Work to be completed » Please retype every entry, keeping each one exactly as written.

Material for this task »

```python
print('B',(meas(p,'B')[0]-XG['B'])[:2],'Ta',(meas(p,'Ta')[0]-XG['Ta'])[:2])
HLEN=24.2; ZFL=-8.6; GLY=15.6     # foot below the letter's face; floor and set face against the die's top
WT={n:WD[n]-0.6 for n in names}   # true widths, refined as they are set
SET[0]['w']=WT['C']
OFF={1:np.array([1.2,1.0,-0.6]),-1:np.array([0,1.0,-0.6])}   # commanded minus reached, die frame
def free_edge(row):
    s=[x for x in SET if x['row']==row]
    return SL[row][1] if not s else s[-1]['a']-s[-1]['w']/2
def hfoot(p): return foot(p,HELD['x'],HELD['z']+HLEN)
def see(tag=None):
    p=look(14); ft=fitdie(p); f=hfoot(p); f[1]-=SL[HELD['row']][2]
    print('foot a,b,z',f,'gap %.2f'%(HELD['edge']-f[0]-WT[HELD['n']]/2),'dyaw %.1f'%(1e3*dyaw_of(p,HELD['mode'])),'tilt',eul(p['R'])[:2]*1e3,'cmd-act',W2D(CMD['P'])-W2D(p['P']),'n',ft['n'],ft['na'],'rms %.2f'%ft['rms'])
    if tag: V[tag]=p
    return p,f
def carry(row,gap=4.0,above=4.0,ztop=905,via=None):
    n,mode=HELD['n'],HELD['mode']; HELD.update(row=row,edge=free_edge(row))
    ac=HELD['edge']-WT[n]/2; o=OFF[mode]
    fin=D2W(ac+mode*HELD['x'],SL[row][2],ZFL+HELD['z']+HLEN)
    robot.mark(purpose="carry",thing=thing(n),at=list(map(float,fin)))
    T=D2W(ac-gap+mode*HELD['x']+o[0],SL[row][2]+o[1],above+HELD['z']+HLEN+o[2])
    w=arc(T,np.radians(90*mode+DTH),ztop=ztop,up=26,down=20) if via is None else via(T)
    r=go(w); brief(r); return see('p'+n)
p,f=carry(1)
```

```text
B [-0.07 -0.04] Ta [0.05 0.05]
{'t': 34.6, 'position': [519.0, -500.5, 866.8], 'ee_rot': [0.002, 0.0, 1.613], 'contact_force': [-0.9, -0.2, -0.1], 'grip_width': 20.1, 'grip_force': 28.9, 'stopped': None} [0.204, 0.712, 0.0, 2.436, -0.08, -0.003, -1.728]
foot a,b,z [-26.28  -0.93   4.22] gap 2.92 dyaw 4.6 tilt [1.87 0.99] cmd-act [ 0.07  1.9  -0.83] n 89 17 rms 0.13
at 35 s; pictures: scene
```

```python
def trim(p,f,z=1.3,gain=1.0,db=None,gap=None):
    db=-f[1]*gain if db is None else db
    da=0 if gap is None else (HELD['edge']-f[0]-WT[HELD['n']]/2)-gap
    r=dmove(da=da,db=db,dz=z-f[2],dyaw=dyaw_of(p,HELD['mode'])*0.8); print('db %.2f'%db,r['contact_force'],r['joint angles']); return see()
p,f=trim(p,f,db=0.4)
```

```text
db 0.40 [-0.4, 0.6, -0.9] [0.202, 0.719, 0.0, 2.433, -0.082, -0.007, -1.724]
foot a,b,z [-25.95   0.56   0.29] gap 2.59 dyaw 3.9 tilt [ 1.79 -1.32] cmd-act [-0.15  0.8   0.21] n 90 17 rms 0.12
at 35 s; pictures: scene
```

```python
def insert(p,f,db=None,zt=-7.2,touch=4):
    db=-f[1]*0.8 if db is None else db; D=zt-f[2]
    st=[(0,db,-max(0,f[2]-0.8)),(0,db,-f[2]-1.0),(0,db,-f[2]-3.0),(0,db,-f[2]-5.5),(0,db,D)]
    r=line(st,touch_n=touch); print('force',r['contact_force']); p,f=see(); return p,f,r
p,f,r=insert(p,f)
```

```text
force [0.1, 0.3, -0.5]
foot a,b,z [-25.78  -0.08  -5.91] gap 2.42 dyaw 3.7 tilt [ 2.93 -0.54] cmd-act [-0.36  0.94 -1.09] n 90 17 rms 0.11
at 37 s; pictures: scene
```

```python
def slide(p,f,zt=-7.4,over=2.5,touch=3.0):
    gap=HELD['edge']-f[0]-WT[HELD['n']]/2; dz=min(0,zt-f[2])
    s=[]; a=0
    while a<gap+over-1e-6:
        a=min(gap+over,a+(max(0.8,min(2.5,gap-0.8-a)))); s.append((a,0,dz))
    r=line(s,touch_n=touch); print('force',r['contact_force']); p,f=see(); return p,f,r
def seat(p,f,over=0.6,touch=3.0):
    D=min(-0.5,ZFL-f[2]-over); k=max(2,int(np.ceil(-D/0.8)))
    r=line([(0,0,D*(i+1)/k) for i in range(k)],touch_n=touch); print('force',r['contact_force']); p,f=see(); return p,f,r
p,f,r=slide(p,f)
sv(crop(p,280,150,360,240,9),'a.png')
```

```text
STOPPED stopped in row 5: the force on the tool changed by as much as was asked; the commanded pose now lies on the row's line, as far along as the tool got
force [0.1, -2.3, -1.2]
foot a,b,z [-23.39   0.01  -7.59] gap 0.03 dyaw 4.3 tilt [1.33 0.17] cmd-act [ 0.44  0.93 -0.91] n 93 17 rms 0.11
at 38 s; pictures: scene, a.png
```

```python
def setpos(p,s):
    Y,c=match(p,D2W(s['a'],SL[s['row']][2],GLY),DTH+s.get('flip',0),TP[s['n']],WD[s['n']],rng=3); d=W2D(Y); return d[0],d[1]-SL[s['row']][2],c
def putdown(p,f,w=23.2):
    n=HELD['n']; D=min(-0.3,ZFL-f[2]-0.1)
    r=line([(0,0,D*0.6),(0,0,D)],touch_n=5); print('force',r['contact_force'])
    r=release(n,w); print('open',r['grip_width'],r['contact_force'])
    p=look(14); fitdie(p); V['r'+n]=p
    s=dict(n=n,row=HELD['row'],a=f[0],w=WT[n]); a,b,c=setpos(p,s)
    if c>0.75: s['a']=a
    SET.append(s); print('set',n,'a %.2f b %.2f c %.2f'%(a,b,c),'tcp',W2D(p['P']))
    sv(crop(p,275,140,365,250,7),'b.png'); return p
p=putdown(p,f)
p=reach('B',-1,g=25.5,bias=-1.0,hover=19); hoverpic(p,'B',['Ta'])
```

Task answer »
```python
print('B',(meas(p,'B')[0]-XG['B'])[:2],'Ta',(meas(p,'Ta')[0]-XG['Ta'])[:2])
HLEN=24.2; ZFL=-8.6; GLY=15.6     # foot below the letter's face; floor and set face against the die's top
WT={n:WD[n]-0.6 for n in names}   # true widths, refined as they are set
SET[0]['w']=WT['C']
OFF={1:np.array([1.2,1.0,-0.6]),-1:np.array([0,1.0,-0.6])}   # commanded minus reached, die frame
def free_edge(row):
    s=[x for x in SET if x['row']==row]
    return SL[row][1] if not s else s[-1]['a']-s[-1]['w']/2
def hfoot(p): return foot(p,HELD['x'],HELD['z']+HLEN)
def see(tag=None):
    p=look(14); ft=fitdie(p); f=hfoot(p); f[1]-=SL[HELD['row']][2]
    print('foot a,b,z',f,'gap %.2f'%(HELD['edge']-f[0]-WT[HELD['n']]/2),'dyaw %.1f'%(1e3*dyaw_of(p,HELD['mode'])),'tilt',eul(p['R'])[:2]*1e3,'cmd-act',W2D(CMD['P'])-W2D(p['P']),'n',ft['n'],ft['na'],'rms %.2f'%ft['rms'])
    if tag: V[tag]=p
    return p,f
def carry(row,gap=4.0,above=4.0,ztop=905,via=None):
    n,mode=HELD['n'],HELD['mode']; HELD.update(row=row,edge=free_edge(row))
    ac=HELD['edge']-WT[n]/2; o=OFF[mode]
    fin=D2W(ac+mode*HELD['x'],SL[row][2],ZFL+HELD['z']+HLEN)
    robot.mark(purpose="carry",thing=thing(n),at=list(map(float,fin)))
    T=D2W(ac-gap+mode*HELD['x']+o[0],SL[row][2]+o[1],above+HELD['z']+HLEN+o[2])
    w=arc(T,np.radians(90*mode+DTH),ztop=ztop,up=26,down=20) if via is None else via(T)
    r=go(w); brief(r); return see('p'+n)
p,f=carry(1)
```

```text
B [-0.07 -0.04] Ta [0.05 0.05]
{'t': 34.6, 'position': [519.0, -500.5, 866.8], 'ee_rot': [0.002, 0.0, 1.613], 'contact_force': [-0.9, -0.2, -0.1], 'grip_width': 20.1, 'grip_force': 28.9, 'stopped': None} [0.204, 0.712, 0.0, 2.436, -0.08, -0.003, -1.728]
foot a,b,z [-26.28  -0.93   4.22] gap 2.92 dyaw 4.6 tilt [1.87 0.99] cmd-act [ 0.07  1.9  -0.83] n 89 17 rms 0.13
at 35 s; pictures: scene
```

```python
def trim(p,f,z=1.3,gain=1.0,db=None,gap=None):
    db=-f[1]*gain if db is None else db
    da=0 if gap is None else (HELD['edge']-f[0]-WT[HELD['n']]/2)-gap
    r=dmove(da=da,db=db,dz=z-f[2],dyaw=dyaw_of(p,HELD['mode'])*0.8); print('db %.2f'%db,r['contact_force'],r['joint angles']); return see()
p,f=trim(p,f,db=0.4)
```

```text
db 0.40 [-0.4, 0.6, -0.9] [0.202, 0.719, 0.0, 2.433, -0.082, -0.007, -1.724]
foot a,b,z [-25.95   0.56   0.29] gap 2.59 dyaw 3.9 tilt [ 1.79 -1.32] cmd-act [-0.15  0.8   0.21] n 90 17 rms 0.12
at 35 s; pictures: scene
```

```python
def insert(p,f,db=None,zt=-7.2,touch=4):
    db=-f[1]*0.8 if db is None else db; D=zt-f[2]
    st=[(0,db,-max(0,f[2]-0.8)),(0,db,-f[2]-1.0),(0,db,-f[2]-3.0),(0,db,-f[2]-5.5),(0,db,D)]
    r=line(st,touch_n=touch); print('force',r['contact_force']); p,f=see(); return p,f,r
p,f,r=insert(p,f)
```

```text
force [0.1, 0.3, -0.5]
foot a,b,z [-25.78  -0.08  -5.91] gap 2.42 dyaw 3.7 tilt [ 2.93 -0.54] cmd-act [-0.36  0.94 -1.09] n 90 17 rms 0.11
at 37 s; pictures: scene
```

```python
def slide(p,f,zt=-7.4,over=2.5,touch=3.0):
    gap=HELD['edge']-f[0]-WT[HELD['n']]/2; dz=min(0,zt-f[2])
    s=[]; a=0
    while a<gap+over-1e-6:
        a=min(gap+over,a+(max(0.8,min(2.5,gap-0.8-a)))); s.append((a,0,dz))
    r=line(s,touch_n=touch); print('force',r['contact_force']); p,f=see(); return p,f,r
def seat(p,f,over=0.6,touch=3.0):
    D=min(-0.5,ZFL-f[2]-over); k=max(2,int(np.ceil(-D/0.8)))
    r=line([(0,0,D*(i+1)/k) for i in range(k)],touch_n=touch); print('force',r['contact_force']); p,f=see(); return p,f,r
p,f,r=slide(p,f)
sv(crop(p,280,150,360,240,9),'a.png')
```

```text
STOPPED stopped in row 5: the force on the tool changed by as much as was asked; the commanded pose now lies on the row's line, as far along as the tool got
force [0.1, -2.3, -1.2]
foot a,b,z [-23.39   0.01  -7.59] gap 0.03 dyaw 4.3 tilt [1.33 0.17] cmd-act [ 0.44  0.93 -0.91] n 93 17 rms 0.11
at 38 s; pictures: scene, a.png
```

```python
def setpos(p,s):
    Y,c=match(p,D2W(s['a'],SL[s['row']][2],GLY),DTH+s.get('flip',0),TP[s['n']],WD[s['n']],rng=3); d=W2D(Y); return d[0],d[1]-SL[s['row']][2],c
def putdown(p,f,w=23.2):
    n=HELD['n']; D=min(-0.3,ZFL-f[2]-0.1)
    r=line([(0,0,D*0.6),(0,0,D)],touch_n=5); print('force',r['contact_force'])
    r=release(n,w); print('open',r['grip_width'],r['contact_force'])
    p=look(14); fitdie(p); V['r'+n]=p
    s=dict(n=n,row=HELD['row'],a=f[0],w=WT[n]); a,b,c=setpos(p,s)
    if c>0.75: s['a']=a
    SET.append(s); print('set',n,'a %.2f b %.2f c %.2f'%(a,b,c),'tcp',W2D(p['P']))
    sv(crop(p,275,140,365,250,7),'b.png'); return p
p=putdown(p,f)
p=reach('B',-1,g=25.5,bias=-1.0,hover=19); hoverpic(p,'B',['Ta'])
```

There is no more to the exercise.